Religion
- Affiliation: Anglican

Location
- Location: Quernmore Road, Lancaster, Lancashire, England
- Coordinates: 54°03′01″N 2°46′37″W﻿ / ﻿54.0504°N 2.7769°W

Architecture
- Architect: E. G. Paley
- Type: Chapel
- Style: Gothic Revival
- Completed: 1855
- Materials: Coursed squared sandstone with ashlar dressings and slate roofs
- Listed Building – Grade II
- Designated: 13 March 1995
- Reference no.: 1298305

= Lancaster Cemetery Chapels =

Chapels in Lancaster, England

The Lancaster Cemetery Chapels are the three chapels, each built to serve a different denomination, in the main cemetery of Lancaster, England.
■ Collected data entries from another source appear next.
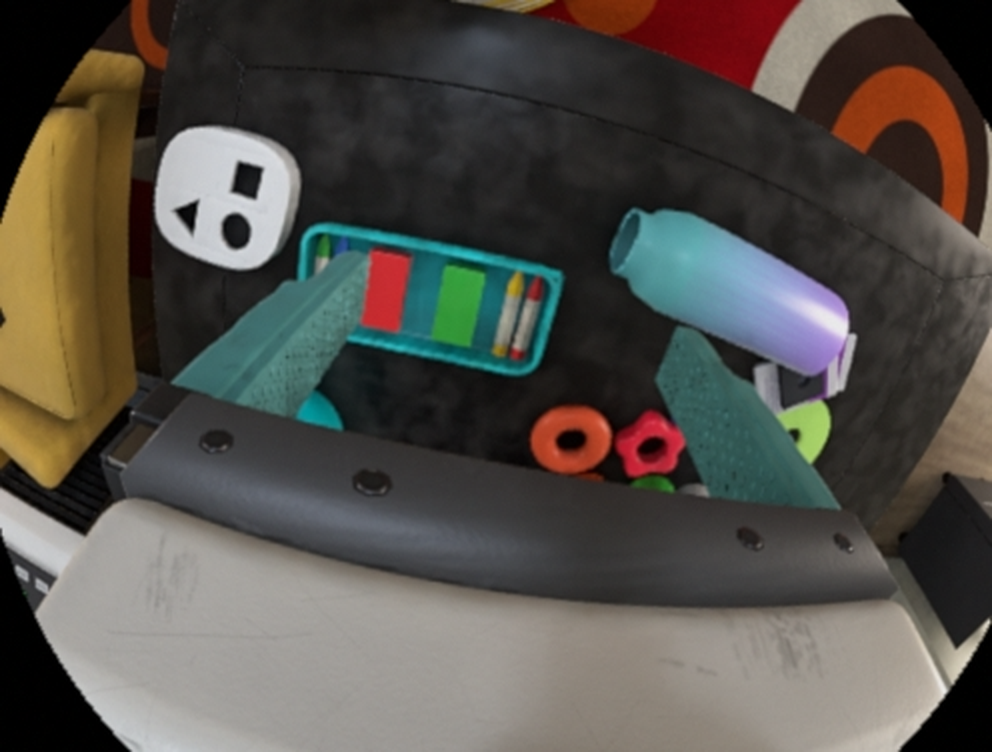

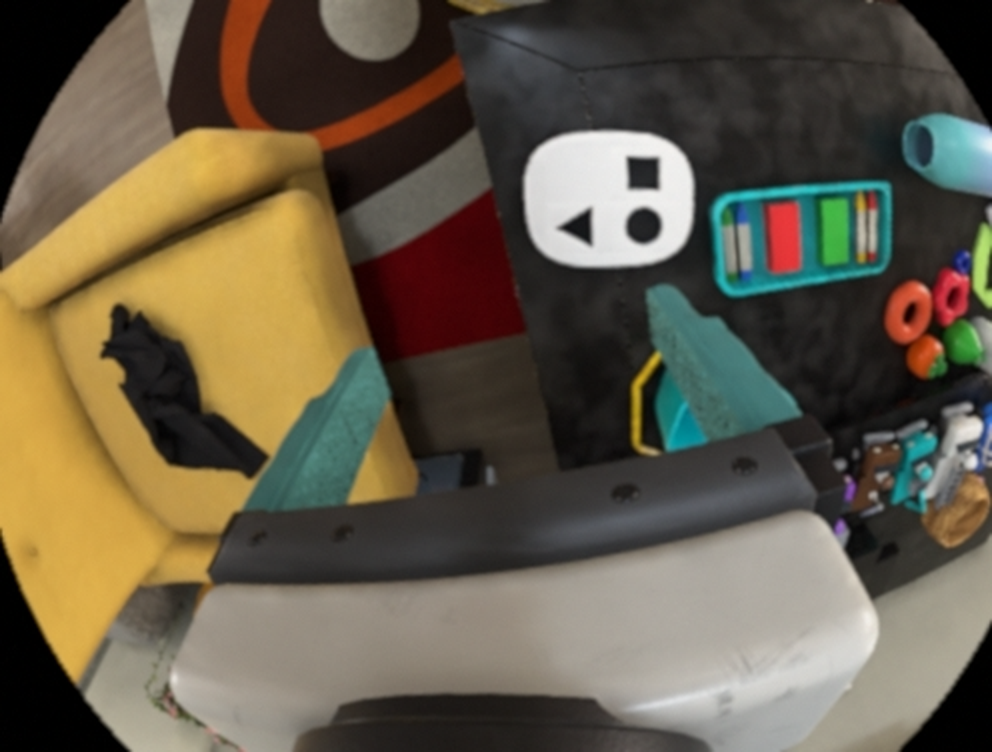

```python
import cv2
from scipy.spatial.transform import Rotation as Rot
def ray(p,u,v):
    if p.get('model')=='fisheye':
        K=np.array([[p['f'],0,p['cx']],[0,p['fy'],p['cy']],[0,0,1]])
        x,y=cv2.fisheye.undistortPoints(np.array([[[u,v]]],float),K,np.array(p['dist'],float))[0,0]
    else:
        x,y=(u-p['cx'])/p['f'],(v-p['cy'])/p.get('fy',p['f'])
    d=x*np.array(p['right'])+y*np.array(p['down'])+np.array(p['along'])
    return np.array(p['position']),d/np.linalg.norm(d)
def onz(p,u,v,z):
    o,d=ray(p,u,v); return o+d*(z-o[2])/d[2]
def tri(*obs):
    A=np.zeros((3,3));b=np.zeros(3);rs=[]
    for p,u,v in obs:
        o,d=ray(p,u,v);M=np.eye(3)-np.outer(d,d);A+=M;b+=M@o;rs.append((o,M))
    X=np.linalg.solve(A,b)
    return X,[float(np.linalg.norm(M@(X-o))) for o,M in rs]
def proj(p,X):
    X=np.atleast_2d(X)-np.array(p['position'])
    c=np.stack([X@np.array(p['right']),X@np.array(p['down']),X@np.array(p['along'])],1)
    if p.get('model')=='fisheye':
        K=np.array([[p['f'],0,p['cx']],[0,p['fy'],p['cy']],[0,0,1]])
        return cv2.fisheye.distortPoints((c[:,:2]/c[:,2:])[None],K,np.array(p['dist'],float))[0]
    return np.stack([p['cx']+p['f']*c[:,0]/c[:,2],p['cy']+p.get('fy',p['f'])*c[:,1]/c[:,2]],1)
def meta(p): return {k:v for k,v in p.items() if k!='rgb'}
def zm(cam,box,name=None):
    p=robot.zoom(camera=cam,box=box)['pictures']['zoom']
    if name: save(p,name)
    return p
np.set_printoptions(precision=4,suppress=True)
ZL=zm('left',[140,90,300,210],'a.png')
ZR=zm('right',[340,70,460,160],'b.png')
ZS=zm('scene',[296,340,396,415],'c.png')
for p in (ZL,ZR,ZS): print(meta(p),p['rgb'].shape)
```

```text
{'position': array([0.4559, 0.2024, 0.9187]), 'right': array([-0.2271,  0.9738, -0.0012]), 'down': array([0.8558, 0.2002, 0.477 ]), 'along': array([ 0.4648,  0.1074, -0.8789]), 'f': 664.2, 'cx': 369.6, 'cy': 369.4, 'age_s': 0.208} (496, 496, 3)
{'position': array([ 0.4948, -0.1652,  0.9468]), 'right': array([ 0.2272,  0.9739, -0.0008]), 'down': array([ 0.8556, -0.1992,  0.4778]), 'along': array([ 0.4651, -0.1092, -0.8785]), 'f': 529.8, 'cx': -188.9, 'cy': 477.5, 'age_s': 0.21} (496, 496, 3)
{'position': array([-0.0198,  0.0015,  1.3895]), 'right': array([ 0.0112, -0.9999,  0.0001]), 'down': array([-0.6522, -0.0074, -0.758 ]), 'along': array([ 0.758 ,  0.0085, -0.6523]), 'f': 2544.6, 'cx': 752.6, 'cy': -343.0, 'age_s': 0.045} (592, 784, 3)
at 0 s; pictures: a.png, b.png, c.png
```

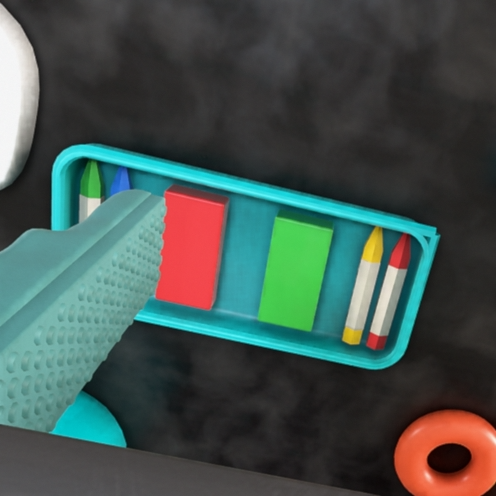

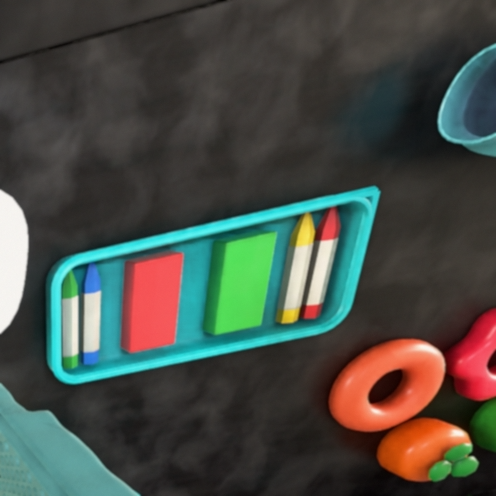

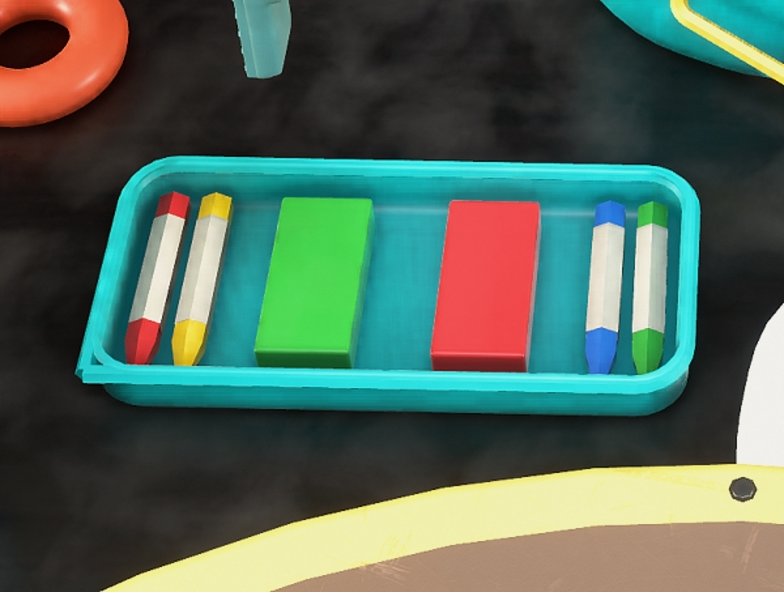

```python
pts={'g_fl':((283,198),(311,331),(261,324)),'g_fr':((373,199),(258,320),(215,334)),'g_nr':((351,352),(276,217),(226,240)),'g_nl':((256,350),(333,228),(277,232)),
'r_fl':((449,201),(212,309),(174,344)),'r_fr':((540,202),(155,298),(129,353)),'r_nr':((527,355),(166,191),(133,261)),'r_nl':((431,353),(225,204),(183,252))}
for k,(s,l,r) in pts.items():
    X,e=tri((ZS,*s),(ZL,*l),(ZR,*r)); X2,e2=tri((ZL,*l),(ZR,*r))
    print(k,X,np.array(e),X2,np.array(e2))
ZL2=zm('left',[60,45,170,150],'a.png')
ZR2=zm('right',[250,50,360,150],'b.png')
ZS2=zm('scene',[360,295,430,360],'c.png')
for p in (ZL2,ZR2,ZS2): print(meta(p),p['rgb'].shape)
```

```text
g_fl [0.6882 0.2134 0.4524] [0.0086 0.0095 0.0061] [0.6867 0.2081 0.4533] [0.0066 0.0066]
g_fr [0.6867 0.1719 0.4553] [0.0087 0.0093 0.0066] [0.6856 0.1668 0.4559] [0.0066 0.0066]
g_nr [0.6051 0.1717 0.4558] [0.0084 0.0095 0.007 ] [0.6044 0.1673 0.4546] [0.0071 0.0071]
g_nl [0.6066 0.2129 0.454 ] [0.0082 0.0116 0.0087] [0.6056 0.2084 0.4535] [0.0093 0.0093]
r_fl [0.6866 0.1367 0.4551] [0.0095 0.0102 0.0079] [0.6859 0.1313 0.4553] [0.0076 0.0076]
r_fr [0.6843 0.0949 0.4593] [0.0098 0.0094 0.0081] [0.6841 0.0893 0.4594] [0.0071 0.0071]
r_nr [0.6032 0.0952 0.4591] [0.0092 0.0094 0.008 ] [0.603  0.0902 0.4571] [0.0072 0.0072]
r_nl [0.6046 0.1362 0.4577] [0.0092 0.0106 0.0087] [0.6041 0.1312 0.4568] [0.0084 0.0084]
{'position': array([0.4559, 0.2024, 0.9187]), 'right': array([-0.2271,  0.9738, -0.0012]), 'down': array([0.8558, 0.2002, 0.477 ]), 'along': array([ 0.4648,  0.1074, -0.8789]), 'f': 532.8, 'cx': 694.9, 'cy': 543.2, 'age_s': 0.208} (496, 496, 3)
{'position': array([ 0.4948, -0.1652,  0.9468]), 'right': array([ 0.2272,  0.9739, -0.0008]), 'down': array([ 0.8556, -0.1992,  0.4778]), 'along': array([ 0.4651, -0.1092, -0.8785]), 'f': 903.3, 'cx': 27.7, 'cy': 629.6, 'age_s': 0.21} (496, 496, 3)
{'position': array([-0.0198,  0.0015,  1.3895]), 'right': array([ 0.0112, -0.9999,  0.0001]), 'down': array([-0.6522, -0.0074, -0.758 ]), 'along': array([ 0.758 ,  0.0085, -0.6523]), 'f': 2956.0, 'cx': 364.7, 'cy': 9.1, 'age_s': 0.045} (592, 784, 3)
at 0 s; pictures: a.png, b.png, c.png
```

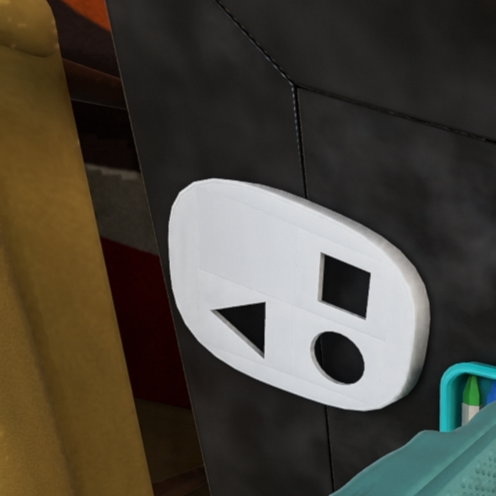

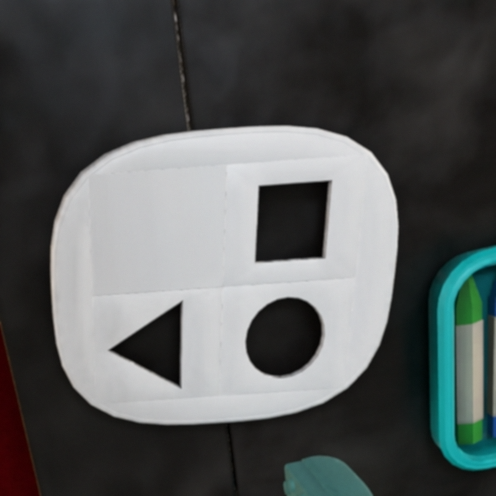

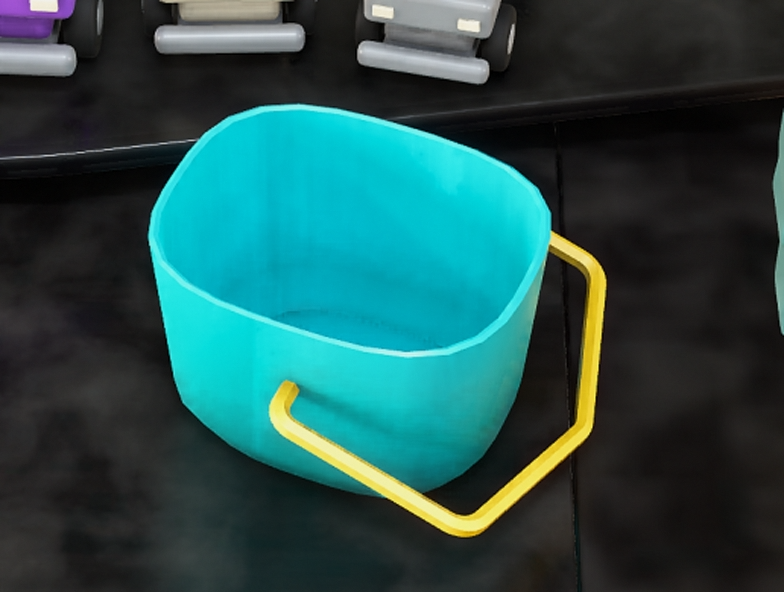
The chapels stand around a central point at the highest part of the cemetery. They were all built in 1854–55, and were designed by the local architect E. G. Paley. The chapel to the west of the central point served the Anglicans, that to the east the Non-conformists, and the chapel to the north was for Roman Catholics.

==Architecture==

All the chapels are constructed in coursed squared sandstone with ashlar dressings. They have slate roofs, and are in Gothic Revival style. The western chapel has a cruciform plan, with the entrance porch facing east. It has angle buttresses and coped gables. A continuous string course runs round the chapel at the level of the window sills. The windows in the north and south walls are triple stepped lancets. In the west gable is a wheel window. The porch is long, with open arcades along the sides supported by polished granite shafts. In the gable of the porch is a poppyhead, and on its apex stands a cross finial. The eastern chapel is a mirror image of the western chapel. The northern chapel is simpler, having a rectangular plan, with a narrow projection to the north and a porch facing south. All the windows are lancets. There are cross finials on the east and west gables. Each of the chapels is recorded in the National Heritage List for England as a designated Grade II listed building.